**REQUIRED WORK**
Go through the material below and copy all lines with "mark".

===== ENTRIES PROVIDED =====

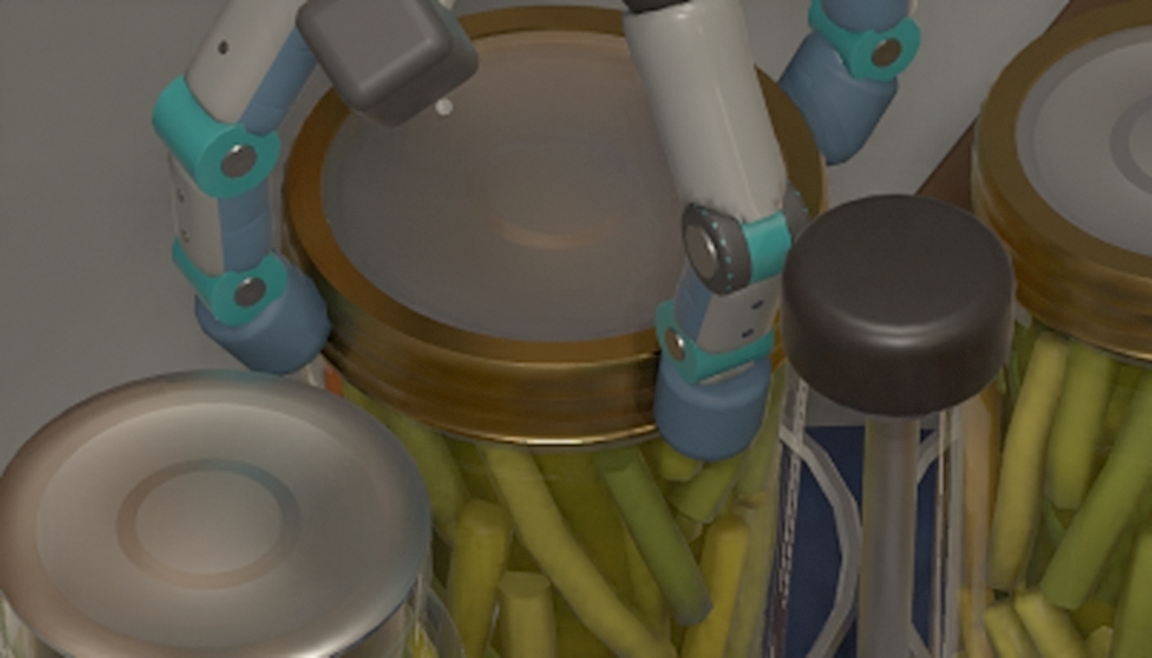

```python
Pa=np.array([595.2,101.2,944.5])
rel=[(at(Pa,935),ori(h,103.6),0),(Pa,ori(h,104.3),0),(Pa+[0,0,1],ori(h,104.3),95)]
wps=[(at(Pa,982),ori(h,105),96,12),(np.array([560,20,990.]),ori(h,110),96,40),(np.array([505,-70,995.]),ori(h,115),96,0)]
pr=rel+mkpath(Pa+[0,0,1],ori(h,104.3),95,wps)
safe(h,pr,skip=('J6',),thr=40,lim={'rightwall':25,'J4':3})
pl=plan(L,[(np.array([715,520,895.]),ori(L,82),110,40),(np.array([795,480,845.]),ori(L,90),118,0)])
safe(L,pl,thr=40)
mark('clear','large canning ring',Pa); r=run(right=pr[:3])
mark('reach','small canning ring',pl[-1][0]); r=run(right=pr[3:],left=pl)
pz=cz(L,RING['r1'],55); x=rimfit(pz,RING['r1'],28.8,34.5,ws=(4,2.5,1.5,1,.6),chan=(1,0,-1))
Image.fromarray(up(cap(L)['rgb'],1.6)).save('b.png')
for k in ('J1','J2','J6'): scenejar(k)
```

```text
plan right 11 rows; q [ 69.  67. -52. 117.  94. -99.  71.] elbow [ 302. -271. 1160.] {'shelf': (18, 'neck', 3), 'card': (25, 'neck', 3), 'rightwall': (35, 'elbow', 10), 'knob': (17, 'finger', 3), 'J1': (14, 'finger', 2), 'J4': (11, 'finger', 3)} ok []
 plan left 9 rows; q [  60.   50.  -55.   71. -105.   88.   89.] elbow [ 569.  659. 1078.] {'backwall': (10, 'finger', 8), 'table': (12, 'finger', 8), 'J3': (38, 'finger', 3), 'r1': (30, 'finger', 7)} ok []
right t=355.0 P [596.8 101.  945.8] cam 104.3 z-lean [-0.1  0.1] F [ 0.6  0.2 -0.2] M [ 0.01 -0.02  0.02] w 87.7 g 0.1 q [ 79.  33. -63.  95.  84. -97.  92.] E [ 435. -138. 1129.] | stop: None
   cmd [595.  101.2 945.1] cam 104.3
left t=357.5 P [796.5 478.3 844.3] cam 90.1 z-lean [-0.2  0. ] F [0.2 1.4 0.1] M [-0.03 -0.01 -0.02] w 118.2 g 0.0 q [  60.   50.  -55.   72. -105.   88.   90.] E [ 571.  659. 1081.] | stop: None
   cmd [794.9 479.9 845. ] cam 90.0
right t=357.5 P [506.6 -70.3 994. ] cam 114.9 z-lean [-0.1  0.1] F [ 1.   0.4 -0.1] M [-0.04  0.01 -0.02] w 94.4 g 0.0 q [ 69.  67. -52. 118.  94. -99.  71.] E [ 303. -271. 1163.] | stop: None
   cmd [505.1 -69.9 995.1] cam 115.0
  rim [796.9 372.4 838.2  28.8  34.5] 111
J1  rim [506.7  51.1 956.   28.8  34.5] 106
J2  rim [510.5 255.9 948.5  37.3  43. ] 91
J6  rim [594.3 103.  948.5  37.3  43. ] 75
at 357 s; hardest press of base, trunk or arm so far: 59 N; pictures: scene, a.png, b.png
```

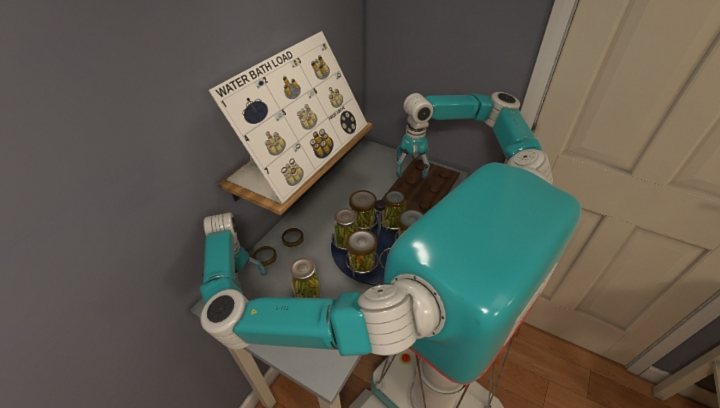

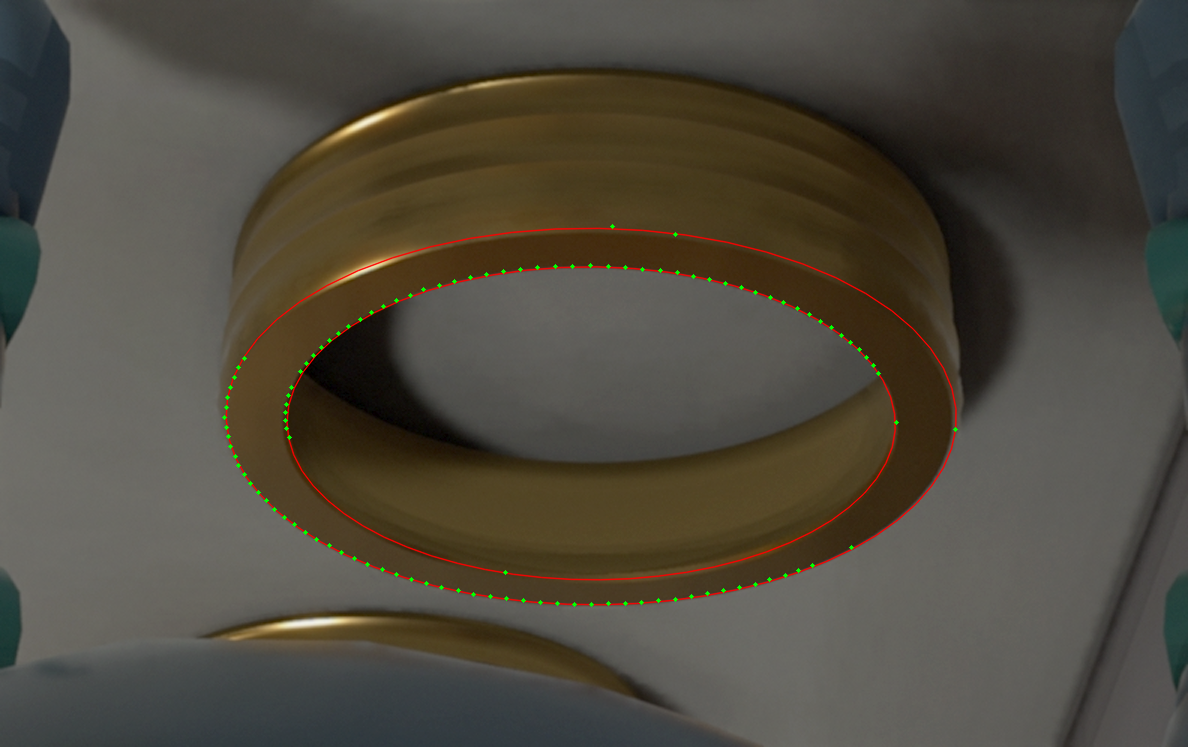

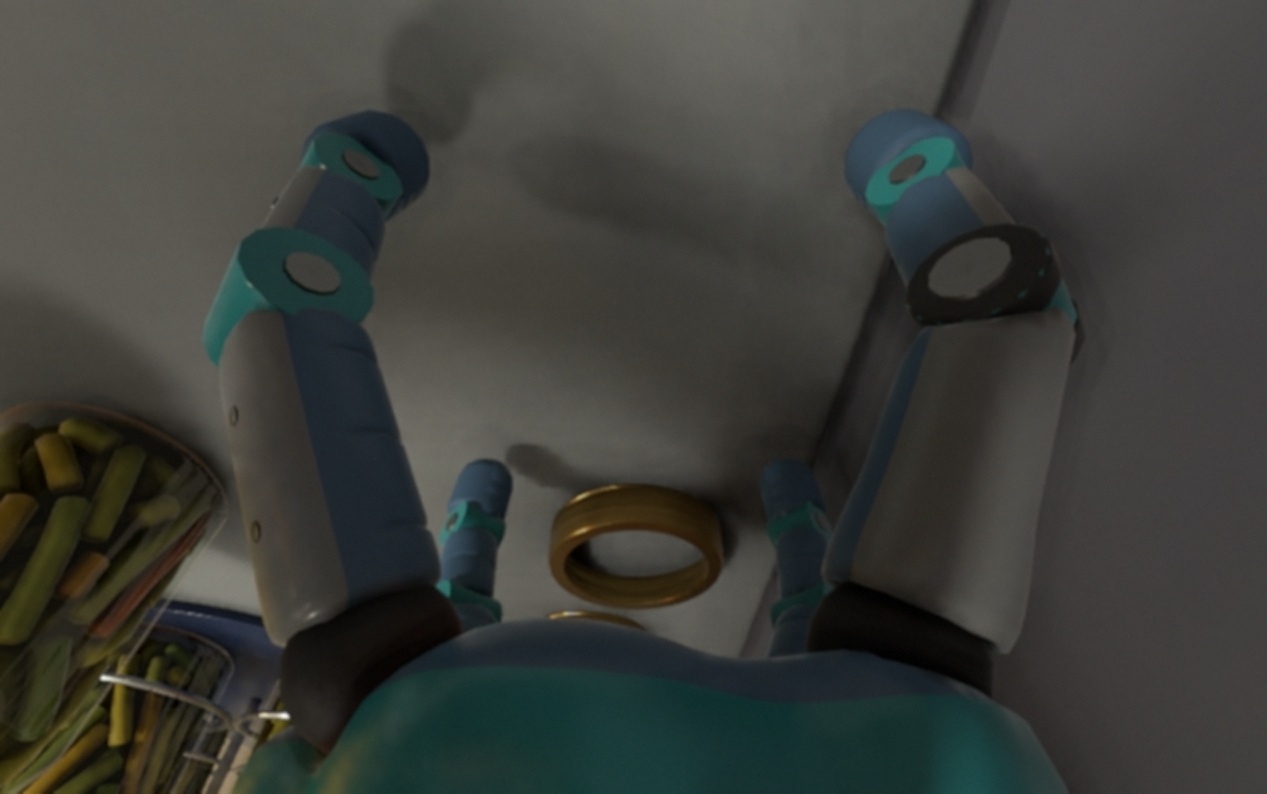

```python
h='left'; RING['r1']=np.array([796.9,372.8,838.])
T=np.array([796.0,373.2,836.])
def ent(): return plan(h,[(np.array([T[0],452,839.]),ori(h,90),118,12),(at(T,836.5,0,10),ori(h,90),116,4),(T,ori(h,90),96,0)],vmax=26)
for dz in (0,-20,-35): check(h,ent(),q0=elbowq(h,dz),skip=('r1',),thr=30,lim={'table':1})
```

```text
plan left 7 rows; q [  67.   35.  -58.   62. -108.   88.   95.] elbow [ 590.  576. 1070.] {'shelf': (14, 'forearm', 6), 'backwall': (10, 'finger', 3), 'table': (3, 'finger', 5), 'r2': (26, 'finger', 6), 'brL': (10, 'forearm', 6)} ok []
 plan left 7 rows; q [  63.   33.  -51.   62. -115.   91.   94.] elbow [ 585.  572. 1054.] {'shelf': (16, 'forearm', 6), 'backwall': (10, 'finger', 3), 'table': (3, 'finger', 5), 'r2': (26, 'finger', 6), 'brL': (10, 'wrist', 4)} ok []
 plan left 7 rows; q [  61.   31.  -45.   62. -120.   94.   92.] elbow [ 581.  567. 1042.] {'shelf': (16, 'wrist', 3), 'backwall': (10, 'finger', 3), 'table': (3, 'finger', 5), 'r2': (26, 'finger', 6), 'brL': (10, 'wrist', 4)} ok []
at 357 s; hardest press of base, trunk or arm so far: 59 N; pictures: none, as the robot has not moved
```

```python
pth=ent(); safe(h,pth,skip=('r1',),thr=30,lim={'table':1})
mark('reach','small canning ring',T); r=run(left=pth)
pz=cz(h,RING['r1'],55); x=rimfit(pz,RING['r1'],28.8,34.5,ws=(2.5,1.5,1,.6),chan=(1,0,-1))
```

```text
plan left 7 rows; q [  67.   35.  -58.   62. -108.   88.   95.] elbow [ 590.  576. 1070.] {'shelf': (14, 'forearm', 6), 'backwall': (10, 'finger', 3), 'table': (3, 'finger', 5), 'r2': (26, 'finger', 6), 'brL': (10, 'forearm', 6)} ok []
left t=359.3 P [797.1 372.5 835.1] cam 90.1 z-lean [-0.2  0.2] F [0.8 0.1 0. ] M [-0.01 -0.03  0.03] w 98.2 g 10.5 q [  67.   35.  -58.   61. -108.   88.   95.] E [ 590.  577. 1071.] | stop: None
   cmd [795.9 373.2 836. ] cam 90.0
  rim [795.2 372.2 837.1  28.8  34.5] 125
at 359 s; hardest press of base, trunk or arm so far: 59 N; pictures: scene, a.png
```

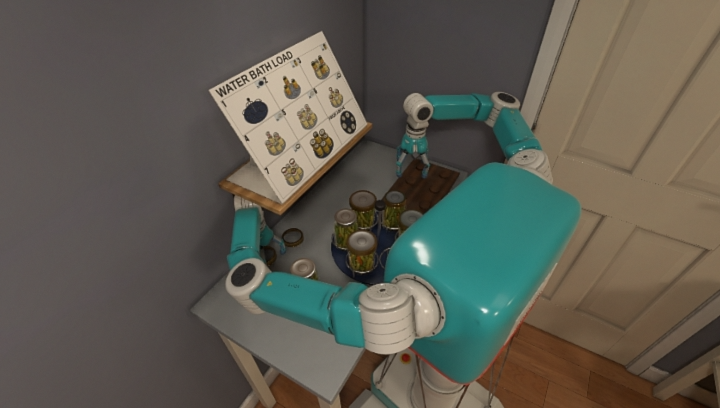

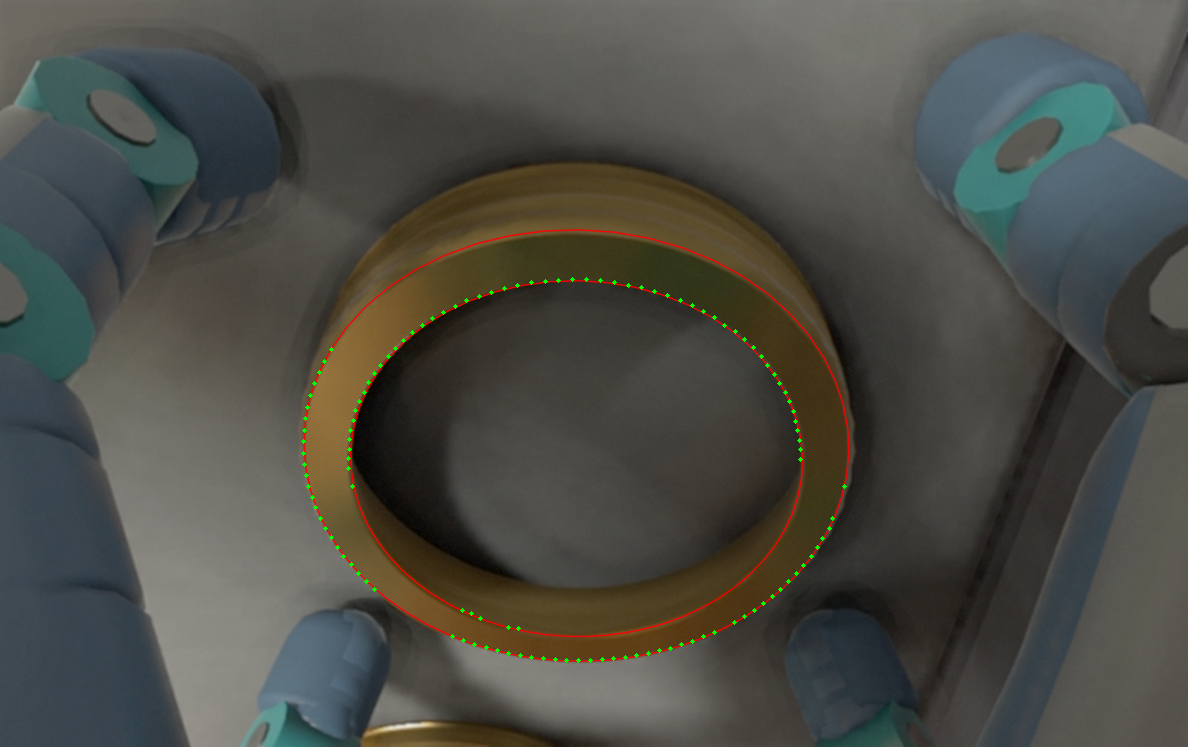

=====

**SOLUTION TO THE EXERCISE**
mark('clear','large canning ring',Pa); r=run(right=pr[:3])
mark('reach','small canning ring',pl[-1][0]); r=run(right=pr[3:],left=pl)
mark('reach','small canning ring',T); r=run(left=pth)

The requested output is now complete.